Alan Sepinwall of Rolling Stone wrote, "It's another chaotic episode — so much that one can hardly blame Rabbi Milligan for wanting to take Satchel with him and disappear into the night if things get much worse — as the Faddas, the Cannons, and the cops all make moves against one another, with the Smutny clan somehow caught in the middle of it all." Nick Schager of Entertainment Weekly wrote, "In the underworld, there are no half-measures — once you're in, you're in all the way. That's a lesson learned by more than one character in Fargos fifth episode, 'The Birthplace of Civilization', which moves its opposing clans ever closer to war."

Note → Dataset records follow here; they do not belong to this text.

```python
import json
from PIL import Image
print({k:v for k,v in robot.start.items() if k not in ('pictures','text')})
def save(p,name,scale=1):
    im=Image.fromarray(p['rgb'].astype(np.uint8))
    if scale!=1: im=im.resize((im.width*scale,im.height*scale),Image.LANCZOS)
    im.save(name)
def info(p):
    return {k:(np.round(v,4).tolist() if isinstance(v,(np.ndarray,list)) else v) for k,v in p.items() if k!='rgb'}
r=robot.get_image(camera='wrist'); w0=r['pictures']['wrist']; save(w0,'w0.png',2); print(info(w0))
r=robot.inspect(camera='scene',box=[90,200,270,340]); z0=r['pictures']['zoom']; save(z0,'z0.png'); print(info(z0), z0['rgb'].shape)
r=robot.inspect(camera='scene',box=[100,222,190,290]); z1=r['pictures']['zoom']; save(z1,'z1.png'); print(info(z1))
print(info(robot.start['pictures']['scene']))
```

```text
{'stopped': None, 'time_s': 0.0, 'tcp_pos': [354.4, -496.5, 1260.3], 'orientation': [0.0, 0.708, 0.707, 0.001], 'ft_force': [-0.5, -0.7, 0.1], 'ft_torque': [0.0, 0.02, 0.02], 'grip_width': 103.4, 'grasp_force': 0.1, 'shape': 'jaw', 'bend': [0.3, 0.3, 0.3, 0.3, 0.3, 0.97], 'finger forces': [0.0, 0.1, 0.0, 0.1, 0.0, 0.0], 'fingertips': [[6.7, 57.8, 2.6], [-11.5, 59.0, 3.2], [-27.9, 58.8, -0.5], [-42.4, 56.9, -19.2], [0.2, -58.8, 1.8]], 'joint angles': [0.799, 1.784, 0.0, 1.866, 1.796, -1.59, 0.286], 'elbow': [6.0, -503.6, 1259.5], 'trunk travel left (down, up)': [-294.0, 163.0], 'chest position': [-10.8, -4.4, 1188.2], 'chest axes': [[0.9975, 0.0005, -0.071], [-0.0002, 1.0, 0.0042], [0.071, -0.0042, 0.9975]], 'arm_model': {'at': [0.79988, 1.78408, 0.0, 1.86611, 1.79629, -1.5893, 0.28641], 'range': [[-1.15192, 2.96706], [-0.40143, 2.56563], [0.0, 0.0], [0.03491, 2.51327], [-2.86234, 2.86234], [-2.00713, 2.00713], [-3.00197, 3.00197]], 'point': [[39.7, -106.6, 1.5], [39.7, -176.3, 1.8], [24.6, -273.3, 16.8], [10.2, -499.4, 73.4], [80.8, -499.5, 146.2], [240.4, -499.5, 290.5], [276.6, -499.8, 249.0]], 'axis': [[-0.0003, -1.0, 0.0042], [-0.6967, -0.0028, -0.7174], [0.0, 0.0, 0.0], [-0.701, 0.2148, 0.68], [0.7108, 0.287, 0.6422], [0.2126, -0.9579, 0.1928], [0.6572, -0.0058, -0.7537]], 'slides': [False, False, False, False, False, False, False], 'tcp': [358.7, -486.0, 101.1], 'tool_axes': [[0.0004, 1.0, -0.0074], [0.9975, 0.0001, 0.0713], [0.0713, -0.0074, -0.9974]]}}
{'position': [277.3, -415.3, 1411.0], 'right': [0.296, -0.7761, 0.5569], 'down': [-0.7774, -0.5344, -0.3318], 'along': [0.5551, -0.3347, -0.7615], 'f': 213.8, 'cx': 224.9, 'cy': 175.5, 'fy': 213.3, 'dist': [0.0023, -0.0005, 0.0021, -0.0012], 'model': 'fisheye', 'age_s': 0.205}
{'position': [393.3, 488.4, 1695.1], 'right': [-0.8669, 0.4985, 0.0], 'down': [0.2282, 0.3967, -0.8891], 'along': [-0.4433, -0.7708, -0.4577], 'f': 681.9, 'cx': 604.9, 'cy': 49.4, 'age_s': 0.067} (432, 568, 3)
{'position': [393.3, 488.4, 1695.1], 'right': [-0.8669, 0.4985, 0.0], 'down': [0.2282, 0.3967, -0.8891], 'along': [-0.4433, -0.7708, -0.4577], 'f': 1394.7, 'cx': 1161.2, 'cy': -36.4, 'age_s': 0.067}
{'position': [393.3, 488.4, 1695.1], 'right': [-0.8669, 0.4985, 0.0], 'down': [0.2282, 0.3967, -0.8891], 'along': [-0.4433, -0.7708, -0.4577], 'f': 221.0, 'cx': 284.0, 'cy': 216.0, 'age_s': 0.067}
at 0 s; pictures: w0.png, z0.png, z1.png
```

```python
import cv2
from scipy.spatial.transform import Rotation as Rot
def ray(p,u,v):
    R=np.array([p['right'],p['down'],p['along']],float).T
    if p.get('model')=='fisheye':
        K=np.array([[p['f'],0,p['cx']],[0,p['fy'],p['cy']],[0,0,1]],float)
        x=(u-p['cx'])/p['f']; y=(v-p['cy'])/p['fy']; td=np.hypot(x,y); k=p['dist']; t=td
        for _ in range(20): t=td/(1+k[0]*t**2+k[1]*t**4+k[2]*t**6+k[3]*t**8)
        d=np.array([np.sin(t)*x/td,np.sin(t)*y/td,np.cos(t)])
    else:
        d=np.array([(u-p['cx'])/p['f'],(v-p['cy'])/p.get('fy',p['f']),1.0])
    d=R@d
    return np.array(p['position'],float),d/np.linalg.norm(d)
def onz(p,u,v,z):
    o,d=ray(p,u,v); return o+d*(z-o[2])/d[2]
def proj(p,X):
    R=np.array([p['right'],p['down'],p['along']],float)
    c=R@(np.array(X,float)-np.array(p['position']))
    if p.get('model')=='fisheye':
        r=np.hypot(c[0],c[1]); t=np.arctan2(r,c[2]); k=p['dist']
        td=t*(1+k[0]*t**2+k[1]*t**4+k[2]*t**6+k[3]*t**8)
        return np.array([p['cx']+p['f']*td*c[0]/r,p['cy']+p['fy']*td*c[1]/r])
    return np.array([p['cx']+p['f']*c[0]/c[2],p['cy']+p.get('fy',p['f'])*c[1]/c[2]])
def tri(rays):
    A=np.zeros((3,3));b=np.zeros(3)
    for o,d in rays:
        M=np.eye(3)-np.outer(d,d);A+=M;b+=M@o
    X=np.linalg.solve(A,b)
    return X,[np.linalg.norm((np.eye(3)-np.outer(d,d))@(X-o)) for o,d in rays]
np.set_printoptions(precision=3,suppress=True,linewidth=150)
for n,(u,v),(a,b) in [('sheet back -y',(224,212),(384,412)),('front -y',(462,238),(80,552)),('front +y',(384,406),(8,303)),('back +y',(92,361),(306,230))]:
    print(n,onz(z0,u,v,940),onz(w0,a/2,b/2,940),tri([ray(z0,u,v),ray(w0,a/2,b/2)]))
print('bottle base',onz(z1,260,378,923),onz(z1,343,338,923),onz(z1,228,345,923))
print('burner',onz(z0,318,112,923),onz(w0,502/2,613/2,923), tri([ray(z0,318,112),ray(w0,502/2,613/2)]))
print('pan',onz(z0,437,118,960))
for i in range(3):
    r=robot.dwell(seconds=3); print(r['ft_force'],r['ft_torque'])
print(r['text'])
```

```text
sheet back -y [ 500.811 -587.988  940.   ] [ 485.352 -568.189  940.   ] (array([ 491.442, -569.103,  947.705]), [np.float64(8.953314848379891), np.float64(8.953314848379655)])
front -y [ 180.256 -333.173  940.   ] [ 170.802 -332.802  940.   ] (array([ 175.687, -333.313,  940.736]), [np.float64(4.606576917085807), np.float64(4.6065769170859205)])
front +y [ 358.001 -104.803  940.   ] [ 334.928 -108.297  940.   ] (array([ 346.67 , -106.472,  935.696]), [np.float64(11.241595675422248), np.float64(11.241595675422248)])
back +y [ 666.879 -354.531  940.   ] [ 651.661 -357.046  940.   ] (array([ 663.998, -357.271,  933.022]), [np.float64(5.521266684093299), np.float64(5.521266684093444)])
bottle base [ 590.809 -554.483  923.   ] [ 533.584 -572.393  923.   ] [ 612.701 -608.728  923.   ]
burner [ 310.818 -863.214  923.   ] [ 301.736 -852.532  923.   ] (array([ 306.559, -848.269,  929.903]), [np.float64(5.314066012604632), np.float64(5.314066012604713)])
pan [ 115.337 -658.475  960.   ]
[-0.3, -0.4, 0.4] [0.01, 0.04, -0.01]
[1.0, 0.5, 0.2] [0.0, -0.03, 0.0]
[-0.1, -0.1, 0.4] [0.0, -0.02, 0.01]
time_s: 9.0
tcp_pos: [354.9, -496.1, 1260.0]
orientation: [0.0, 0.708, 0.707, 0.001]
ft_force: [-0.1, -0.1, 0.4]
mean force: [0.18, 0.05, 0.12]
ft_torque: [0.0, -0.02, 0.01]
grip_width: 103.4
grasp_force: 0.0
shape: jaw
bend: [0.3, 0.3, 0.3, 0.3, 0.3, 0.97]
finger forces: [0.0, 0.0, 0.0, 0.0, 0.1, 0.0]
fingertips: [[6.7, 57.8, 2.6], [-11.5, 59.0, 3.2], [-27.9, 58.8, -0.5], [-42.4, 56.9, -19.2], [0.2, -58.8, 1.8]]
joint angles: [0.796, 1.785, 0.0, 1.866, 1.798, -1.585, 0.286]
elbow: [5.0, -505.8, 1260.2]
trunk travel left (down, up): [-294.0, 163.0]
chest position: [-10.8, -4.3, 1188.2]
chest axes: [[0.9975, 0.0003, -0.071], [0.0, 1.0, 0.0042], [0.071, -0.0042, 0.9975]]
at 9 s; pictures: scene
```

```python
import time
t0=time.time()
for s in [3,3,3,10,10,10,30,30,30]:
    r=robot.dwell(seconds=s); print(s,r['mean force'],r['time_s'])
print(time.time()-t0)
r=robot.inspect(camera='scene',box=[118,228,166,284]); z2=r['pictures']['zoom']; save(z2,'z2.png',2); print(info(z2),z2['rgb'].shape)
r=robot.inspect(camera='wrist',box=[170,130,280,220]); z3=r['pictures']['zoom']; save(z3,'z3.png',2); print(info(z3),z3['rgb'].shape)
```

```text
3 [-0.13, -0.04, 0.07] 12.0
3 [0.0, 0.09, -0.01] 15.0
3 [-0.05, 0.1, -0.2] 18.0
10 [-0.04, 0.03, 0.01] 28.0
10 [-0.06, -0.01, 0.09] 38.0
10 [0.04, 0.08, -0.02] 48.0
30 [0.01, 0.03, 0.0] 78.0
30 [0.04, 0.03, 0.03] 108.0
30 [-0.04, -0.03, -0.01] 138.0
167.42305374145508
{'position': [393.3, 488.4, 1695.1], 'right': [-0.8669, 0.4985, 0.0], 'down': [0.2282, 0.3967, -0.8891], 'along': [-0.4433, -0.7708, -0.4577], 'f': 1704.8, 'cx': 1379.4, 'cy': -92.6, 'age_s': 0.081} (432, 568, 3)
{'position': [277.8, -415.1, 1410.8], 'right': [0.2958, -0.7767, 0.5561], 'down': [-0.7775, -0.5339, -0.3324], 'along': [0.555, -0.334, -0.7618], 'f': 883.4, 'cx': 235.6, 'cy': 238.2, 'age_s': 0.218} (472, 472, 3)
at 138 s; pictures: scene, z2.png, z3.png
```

Keith Phipps of Vulture gave the episode a 4 star rating out of 5 and wrote, "But where it's possible to imagine the average Kansas City resident going through day-to-day life without encountering any of the crime and weirdness we'd seen prior to this episode, 'The Birthplace of Civilization' seems like a tipping point, the moment when the bloodshed starts to spill into the streets and the sub-rosa conflict between warring gangland factions becomes impossible to hide." Nick Harley of Den of Geek gave the episode a 3.5 star rating out of 5 and wrote, "While Fargo shows bright spots, it's constantly weighed down by endless gabbing. However, while the series is going to miss Glynn Turman's Doctor Senator, his death could be the fuel that ignites a full-on explosion of action. Loy may have lost his righthand man, but he now has two wild cards at his disposal. And Gaetano helped strike back against his family's enemies, but it's likely to cause more strife between the Fadda brothers. There's good and bad all across the board, onscreen and in quality too." Scott Tobias of The New York Times wrote, "The death of Doctor Senator is, nonetheless, a big shock, because there was never a moment when he didn't seem entirely confident in his actions. Perhaps the real lesson from his Nuremberg story was that he should never feel that he is in control, even when he has successfully gotten the goods from a Nazi war criminal."

===Accolades===
TVLine named Glynn Turman as an honorable mention as the "Performer of the Week" for the week of October 24, 2020, for his performance in the episode. The site wrote, "Fargo is, if nothing else, a treasure trove of adorably odd character names, and Glynn Turman's Doctor Senator has been a bright spot in Season 4, acting as Loy Cannon's level-headed advisor. The veteran actor brings a wise, regal air to Doctor Senator, who flexes his intellect as he launches into monologues about the ways of the world. This week, Senator faced off against a pair of violent Italian mobsters, but Turman's face didn't betray even a flicker of fear as Senator calmly pointed out their logical fallacies and referred to the pair as 'just boys makin' a mess that one day I'm gonna have to clean up.' Senator didn't survive his run-in with the Italians, alas, and he even seemed to know his number was up — but the legacy of Turman's precisely calibrated turn will linger over the rest of this season, we're betting."